Il est de jurisprudence constante en France que l’action en réparation pour rupture brutale de relations commerciales est un délit civil, la victime de la rupture ayant le choix de saisir soit la juridiction du lieu du défendeur, soit la juridiction du lieu du fait dommageable, soit celle dans le ressort de laquelle le dommage a été subi (En ce sens, notamment : Cass. Com. 6 février 2007).
En revanche, comme il a été déjà précisé dans l’un de nos précédents articles[1], la règle est différente dans l’ordre juridique européen.
Rappelons que la Cour de justice de l’Union européenne, en répondant à une question préjudicielle posée par la Cour d’appel de PARIS, a précisé que, dans l’ordre juridique communautaire, l’action en réparation pour rupture de relations contractuelles établies n’est pas nécessairement de nature délictuelle, mais peut être de nature contractuelle (CJUE 14 juillet 2016).
Dans son arrêt en date du 20 septembre 2017, la Cour de cassation reprend ce principe et annonce :
« aux termes de l’article 7, point 2, du règlement (UE) 1215/2012 du Parlement européen et du Conseil du 12 décembre 2012 concernant la compétence judiciaire, la reconnaissance et l’exécution des décisions en matière civile et commerciale, tel qu’interprété par la Cour de justice de l’Union européenne (CJUE 14 juillet 2016 aff. C-196/15 Granolo SpA c. Ambroisi Emmi France SA), une action indemnitaire fondée sur une rupture brutale de relations commerciales établies de longue date ne relève pas de la matière délictuelle ou quasi délictuelle, au sens de ce règlement, s’il existait, entre les parties, une relation contractuelle tacite reposant sur un faisceau d’éléments concordants, parmi lesquels sont susceptibles de figurer, notamment, l’existence de relations commerciales établies de longue date, la bonne foi entre les parties, la régularité des transactions et leur évolution dans le temps exprimée en quantité et en valeur, les éventuels accords sur les prix facturés et/ou sur les rabais accordés, ainsi que la correspondance échangée ».
Pour mieux comprendre cette décision, faut-il revenir sur les faits de l’espèce.
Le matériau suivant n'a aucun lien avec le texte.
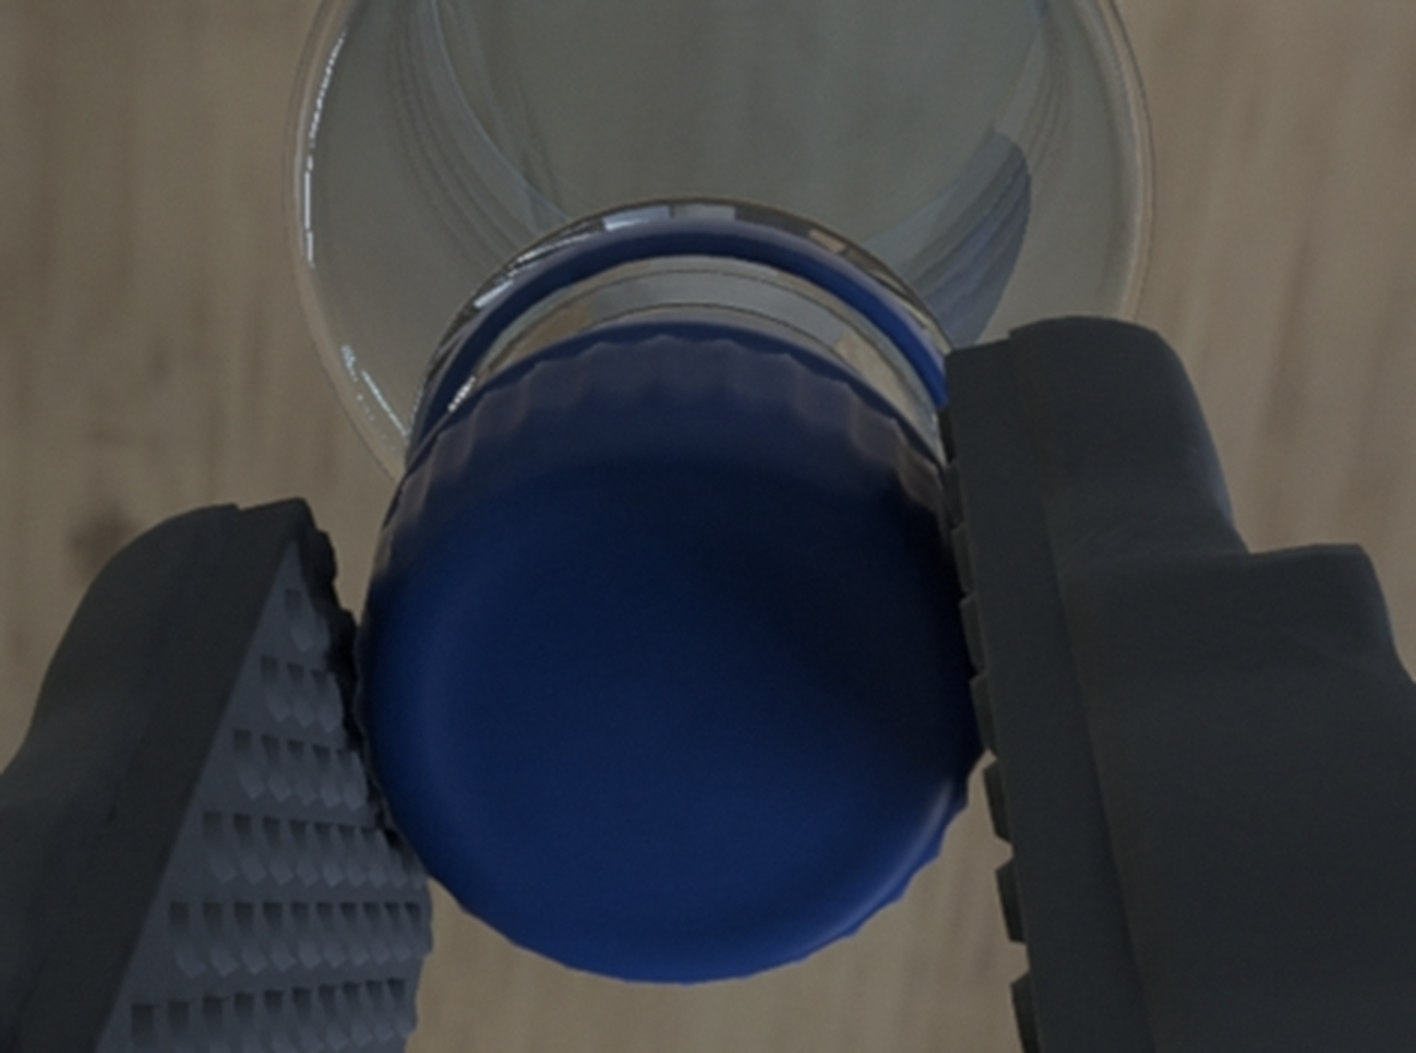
Une société de droit belge (fabricant) était en relations d’affaires avec une société française (distributeur) depuis 2003.
Cette relation ayant cessé en janvier 2010, la société française a assigné son partenaire commercial devant le Tribunal de commerce de PARIS en réparation de son préjudice, sur le fondement de l’article L. 442-6 I 5° du Code de commerce relatif à la rupture brutale de la relation commerciale.
Tout d’abord, le Tribunal de commerce de PARIS s’est déclaré compétent. Après un contredit formé par la société belge, la Cour d’appel parisienne a constaté son incompétence. Un pourvoi en cassation a été formé par la société française.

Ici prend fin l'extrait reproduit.